RAHI: A support group for survivors of sexual abuse and incest
RAHI (Recovery and Healing from Incest) in New Delhi has been providing counselling and support to women survivors of sexual abuse since 1996.
Incest is defined as sexual contact between two family members who are considered too closely tied by blood for marriage. Sexual abuse, which is unwanted sexual contact directed from a perpetrator towards a victim, within families amounts to incest. According to the National Centre for Biotechnology Information (NCBI), a UNICEF survey revealed that, in 2005 to 2013, 10 percent of Indian girls might have fallen prey to sexual violence between the age of 10 and 14 years, and 30 percent between 15 and 19 years. Almost 42 percent of Indian girls have suffered from sexual violence before their teenage years.
In a chat over the phone, Anuja Gupta, founder of RAHI and an abuse survivor herself, unabashedly states that her own experiences led her to found this organisation. One admires her courage and grit in starting something so unique in the Indian social fabric and speaking about it regardless of possible taboo.
Let me warn you, when you are speaking to the founder, you have to listen to a 22-year-old history, she laughs.
Fighting a brave battle
In 1990, when Anuja was 37 years old, counsellor Ashwini Ailawadi of a group counselling session, and Anuja’s brother encouraged her to launch RAHI. Since then, the organisation has been showing light at the end of the tunnel to many survivors of abuse.
For Anuja, it has been a tremendously exciting journey and has demanded all her courage and conviction to create as well as sustain a movement so ahead of her own times. “The impact is long-term,” she says. She is an expert trainer, therapist and educator in the field of child sexual abuse and incest, and she took up these roles when doing so was a taboo in our society.
Anuja conducts training with mental health professionals, students, parents, teachers, counsellors, and social workers.
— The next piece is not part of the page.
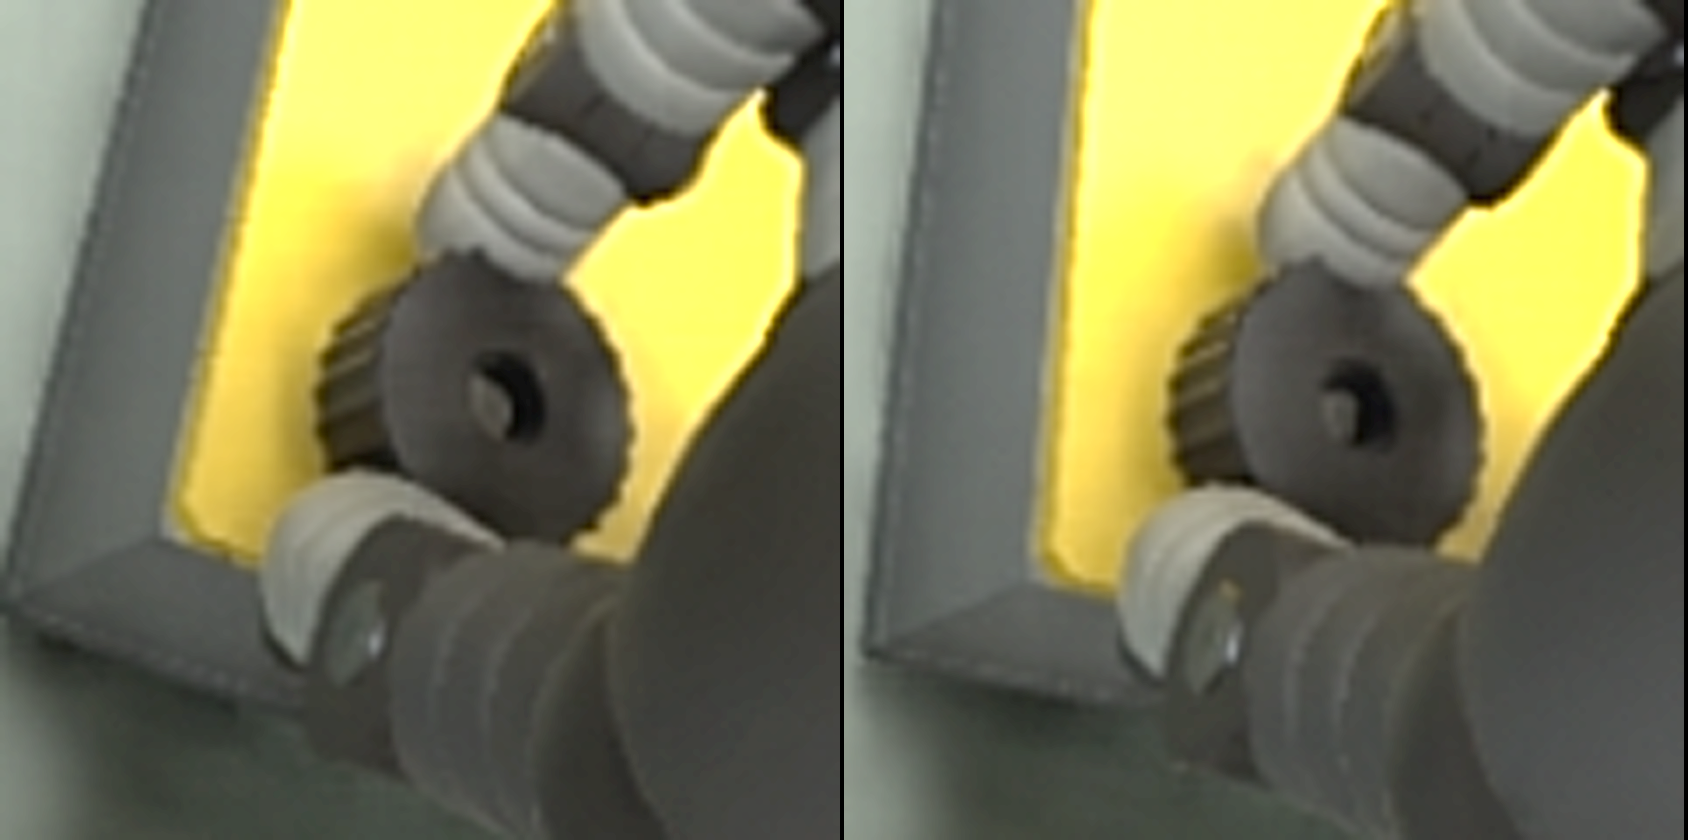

She lectures and presents extensively on the subject at universities, schools, conferences, NGOs and other forums in the country and abroad. She also conducts individual and group therapy with adult survivors and their families. She was part of the national core team that has drafted The Protection of Children against Sexual Offences Bill, 2011.
As RAHI’s Programme Consultant and Communications Manager, Ashwini, conceptualises RAHI’S programmes and oversees their functioning. He first started working against child abuse in the nineties, and he has been instrumental in the founding of RAHI.
Wings of fire
Established in 1996, RAHI provides education and awareness about child sexual abuse and incest, along with training, capacity building and skill development to victims. They call it the RAHI model of healing. The organisation believes that it is the survivors who can upturn the system with understanding and effort. Based in New Delhi and working across the country, RAHI offers counselling services and does research on sexual abuse and gender violence. It has published literature on survivor’s tales, and did the research for 30 Days of September, written by Mahesh Dattani, which is India’s first play on incest. The play was based on the stories that survivors shared with the playwright.
The HumRAHI programme ties the prevention of child marriage to prevention of sexual abuse in homes that young girls live in till they are of age. It trains grassroots workers to prevent and preempt child sexual abuse. Adolescents for Sexual Abuse Prevention (ASAP) is a programme offered to schools to involve both students and teachers in awareness and skill training against sexual abuse. Here, RAHI offers sessions with teachers, counsellors, parents, as well as with teens.
The Peer Education Programme (PEP) in colleges trains college girls to be listeners, and effectors of social change. The programme is aimed to modify attitudes towards sexual abuse and to create resources of healing within the peer group. Launched in 2004, there have been 84 Peer Educators (PEs) so far. Once trained, they conduct educational and cultural events for girls and boys of their peer group. Those who do not have time to be a PE, have the opportunity to attend the one-day How to Help a Friend Workshops on handling disclosure of child sexual abuse.
In the nature of the phoenix that is reborn after being burnt to ashes, RAHI selects and trains women survivors of sexual abuse over the age of 21 to be Firebirds.
After being shortlisted through an application form and an interview, the women attend a two-day workshop “combining group work and theoretical information that allows survivors to meet other survivors, share and learn with each other, make meaning of their abuse and gain knowledge on the subject that will help them become advocates. During the workshop, participants draw out a plan of social action according to their interests and skills. The workshop is followed by ‘Firebirds’ conducting these activities in their communities. The process continues to be therapeutic and a mentoring support for them,” reports the RAHI website.
RAHI’s methods are those of a rooted change — they question, explore and heal the very depths of social wounds.